Firstly, HMBD-002 is a well-crafted programme likely to move into mid-stage clinical development shortly.

Secondly, it represents a way for investors interested in cancer immunotherapy to invest in an emerging but well understood target.

Thirdly, the team under James Garner has the drug development skills to move it forward.

But, perhaps most compelling, you can virtually get Percheron Therapeutics stock for free – this stock has dropped to cash backing, and there remains $9m to fund the next stage. James Garner likes this opportunity so much he’s been an on-market buyer of stock lately.
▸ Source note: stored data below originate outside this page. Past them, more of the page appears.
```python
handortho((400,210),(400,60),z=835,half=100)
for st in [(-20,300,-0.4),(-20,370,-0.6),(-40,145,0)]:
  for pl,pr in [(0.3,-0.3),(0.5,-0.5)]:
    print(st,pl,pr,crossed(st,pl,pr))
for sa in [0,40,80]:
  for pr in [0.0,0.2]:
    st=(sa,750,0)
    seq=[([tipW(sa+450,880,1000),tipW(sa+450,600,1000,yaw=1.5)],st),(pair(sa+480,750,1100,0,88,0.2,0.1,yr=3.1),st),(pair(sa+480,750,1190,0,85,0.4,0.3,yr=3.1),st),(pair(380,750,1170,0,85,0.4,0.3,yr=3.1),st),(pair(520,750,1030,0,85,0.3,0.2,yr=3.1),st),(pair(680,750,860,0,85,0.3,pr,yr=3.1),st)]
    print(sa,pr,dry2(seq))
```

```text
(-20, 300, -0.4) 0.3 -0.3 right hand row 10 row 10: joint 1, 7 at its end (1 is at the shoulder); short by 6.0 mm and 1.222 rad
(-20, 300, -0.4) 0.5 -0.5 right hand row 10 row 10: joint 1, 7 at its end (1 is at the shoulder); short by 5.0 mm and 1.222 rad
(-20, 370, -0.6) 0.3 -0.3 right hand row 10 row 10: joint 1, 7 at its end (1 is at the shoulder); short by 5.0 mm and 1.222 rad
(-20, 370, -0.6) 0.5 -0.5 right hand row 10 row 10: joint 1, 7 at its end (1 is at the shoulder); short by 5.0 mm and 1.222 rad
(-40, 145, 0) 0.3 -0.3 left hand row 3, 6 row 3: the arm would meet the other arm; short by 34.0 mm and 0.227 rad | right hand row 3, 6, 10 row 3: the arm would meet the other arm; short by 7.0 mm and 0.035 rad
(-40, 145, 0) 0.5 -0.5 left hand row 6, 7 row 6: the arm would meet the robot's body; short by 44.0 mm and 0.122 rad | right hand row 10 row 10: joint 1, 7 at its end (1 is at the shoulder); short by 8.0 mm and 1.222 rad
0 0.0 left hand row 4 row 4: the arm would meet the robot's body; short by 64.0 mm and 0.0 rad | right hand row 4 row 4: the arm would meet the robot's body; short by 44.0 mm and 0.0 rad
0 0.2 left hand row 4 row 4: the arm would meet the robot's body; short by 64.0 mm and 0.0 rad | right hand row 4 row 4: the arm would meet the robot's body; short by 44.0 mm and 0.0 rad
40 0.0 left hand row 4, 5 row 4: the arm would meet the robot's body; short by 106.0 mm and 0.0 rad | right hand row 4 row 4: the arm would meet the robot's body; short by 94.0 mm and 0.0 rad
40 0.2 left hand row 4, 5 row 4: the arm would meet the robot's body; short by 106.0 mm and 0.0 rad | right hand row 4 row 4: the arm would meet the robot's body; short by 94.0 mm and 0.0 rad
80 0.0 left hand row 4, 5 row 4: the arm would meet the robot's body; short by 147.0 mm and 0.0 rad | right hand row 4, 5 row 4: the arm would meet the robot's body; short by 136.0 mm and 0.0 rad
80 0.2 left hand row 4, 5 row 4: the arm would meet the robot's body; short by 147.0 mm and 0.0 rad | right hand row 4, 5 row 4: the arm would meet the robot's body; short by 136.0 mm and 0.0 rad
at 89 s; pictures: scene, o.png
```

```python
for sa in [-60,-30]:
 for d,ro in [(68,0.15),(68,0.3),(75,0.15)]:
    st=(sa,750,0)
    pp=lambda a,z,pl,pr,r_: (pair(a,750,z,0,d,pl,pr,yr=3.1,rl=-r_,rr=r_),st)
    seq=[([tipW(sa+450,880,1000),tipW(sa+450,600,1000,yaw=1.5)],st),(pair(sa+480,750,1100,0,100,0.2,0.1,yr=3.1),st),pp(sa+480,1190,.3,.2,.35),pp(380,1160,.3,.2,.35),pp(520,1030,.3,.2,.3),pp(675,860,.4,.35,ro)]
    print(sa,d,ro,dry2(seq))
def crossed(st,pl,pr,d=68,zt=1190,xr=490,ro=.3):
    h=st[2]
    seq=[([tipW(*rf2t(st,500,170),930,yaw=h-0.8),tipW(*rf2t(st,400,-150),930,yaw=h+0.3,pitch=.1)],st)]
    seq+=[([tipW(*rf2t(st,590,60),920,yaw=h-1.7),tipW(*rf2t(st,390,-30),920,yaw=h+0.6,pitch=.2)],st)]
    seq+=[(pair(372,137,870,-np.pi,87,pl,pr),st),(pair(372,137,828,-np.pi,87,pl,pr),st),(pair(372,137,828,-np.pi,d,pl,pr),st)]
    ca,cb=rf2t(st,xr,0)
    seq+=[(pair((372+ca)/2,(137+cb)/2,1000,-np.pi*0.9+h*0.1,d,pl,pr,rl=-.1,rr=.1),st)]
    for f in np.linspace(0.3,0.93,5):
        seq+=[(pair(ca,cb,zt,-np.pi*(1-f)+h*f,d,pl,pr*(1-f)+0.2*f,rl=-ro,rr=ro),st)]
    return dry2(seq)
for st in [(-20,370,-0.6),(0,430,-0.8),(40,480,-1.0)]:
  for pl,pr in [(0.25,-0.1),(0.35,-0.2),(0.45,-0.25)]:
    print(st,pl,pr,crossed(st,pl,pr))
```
Sure, drug development is risky, but not a one-in-a-million shot. One 2010 study from Tufts University in Boston, which hosts a Center for the Study of Drug Development, found that the clinical approval success rate in America over the previous 15 years for pharma companies where the company had originated the compound was 32% for large molecules. Since this drug is through Phase 2, an investor’s chances here are better than one in three. And that’s if they stick around for the entire journey.

We see potential for a re-rate just back to the kind of pricing a mid-stage cancer immunotherapy drug programme would attract, which is perhaps $20-50m more than the effective zero now afforded by Percheron Therapeutics stock. We believe it’s worth looking at!